Calthorpe, who helped pioneer the movement known as the New Urbanism back in the early 1990s, is probably best known for helping Portland, Oregon, become a model for mass transit and hipster bicyclists. New Urbanism promotes neighborhoods with a mix of housing and commercial uses that can be easily navigated by pedestrians and bicyclists. Calthorpe first worked in China back in 2002, doing a city plan in Tianjin for some private developers. After he groused to a friend at the nonprofit Energy Foundation that China’s sustainability efforts were too narrowly focused on renewable energy, the foundation asked him to create design principles for Chinese cities to minimize their carbon footprint. In 2009, officials in Beijing awarded him two out of eight Eco-District pilot projects planned nation-wide.
In Kunming, Calthorpe has designed Chenggong New Town, reworking an existing master plan for the central district by organizing the densest areas around the transit stations, turning the main thoroughfares into couplets of one-way streets, adding pedestrian walkways and local streets, and creating a network of open spaces. Work has begun on the town with roads, parks, businesses, a high-speed rail station, and blocks of housing now under construction. A second project, Yuelai Eco-City, is one of 17 transit-oriented developments (TODs) that Calthorpe has designed for the northern Chongqing area. Yuelai Eco-City is scheduled to break ground on its 2,500-acre site this summer and will eventually accommodate 100,000 to 250,000 residents.

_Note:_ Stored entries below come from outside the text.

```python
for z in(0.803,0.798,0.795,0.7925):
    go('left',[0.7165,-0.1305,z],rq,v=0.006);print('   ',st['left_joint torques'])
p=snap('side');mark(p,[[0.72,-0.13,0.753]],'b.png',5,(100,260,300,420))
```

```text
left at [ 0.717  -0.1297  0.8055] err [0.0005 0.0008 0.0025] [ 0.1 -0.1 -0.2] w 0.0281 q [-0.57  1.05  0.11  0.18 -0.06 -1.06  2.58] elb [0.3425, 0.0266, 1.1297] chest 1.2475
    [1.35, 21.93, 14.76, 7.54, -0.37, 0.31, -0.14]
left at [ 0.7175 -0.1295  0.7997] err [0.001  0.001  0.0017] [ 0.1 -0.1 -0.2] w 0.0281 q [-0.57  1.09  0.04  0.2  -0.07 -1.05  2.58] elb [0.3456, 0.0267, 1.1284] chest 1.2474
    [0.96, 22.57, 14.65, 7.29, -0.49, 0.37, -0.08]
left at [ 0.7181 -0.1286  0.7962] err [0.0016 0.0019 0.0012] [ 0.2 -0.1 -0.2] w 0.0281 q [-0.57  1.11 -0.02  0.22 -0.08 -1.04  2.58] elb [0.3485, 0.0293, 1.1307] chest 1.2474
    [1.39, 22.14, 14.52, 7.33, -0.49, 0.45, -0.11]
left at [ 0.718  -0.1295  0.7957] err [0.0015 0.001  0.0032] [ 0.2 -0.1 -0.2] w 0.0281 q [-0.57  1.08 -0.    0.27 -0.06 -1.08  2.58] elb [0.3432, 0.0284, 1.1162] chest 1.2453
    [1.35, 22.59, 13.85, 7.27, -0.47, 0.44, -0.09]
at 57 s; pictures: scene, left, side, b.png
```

One of the big problems Calthorpe sees in China is the segregation of uses into single-function areas that lack diversity. “If everyone’s going downtown in the morning and leaving in the evening, you get massive congestion,” he says. “If you zone for mixed-use around transit stations, you have a better chance of getting the right balance of jobs and housing.” Calthorpe has fine-tuned the concept of TODs based on his experiences in other countries, emphasizing the need to match density to transit capacity. Yuelai Eco-City will have only two subway stations (on one metro line), so its layout focuses more on housing and less on commercial uses. On the other hand, Chenggong New Town will have a high-density commercial center at the intersection of two transit lines.

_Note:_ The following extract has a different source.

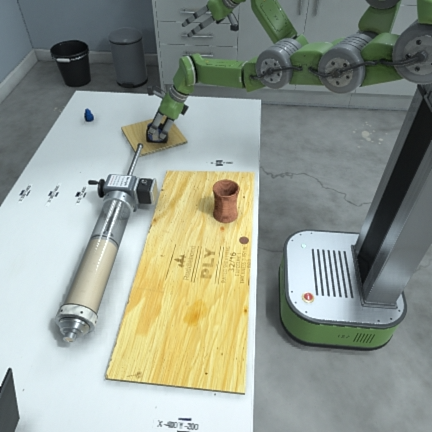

To coax people back to walking and biking, Calthorpe is also implementing something unthinkable in the U.S.: auto-free streets. “The density is so great here, you can really take out the cars and the streets will still be filled with people,” he says. It’s all part of his plan for defeating the “superblock”—Soviet-style mega-developments that stretch for more than 400 meters, separated by multi-lane roads. Calthorpe proposes a much finer grid: blocks that are 90-150 meters long and are divided by a mix of local streets, auto-free streets, pairs of one-way roads, and, ideally, a high-capacity transit stop every 800 meters. In Chenggong New Town, he is replacing the city’s current arterial road with a pair of one-way streets separated by a greenbelt. “It will reduce delays for through traffic while encouraging pedestrians,” he says. Located in a mountainous area, Yuelai Eco-City will have escalators (like those in Hong Kong) to handle the steepest slopes, and a series of streets that are auto-free but serviced a fleet of electric buses.
Smaller blocks promote a return to the traditional Chinese courtyard layout for buildings and the kind of ground-floor shops that are being displaced by giant enclosed malls. “Instead of destroying the urban fabric, we want to encourage local economies, fresh food, and busy streets that people already have and like now,” says Calthorpe.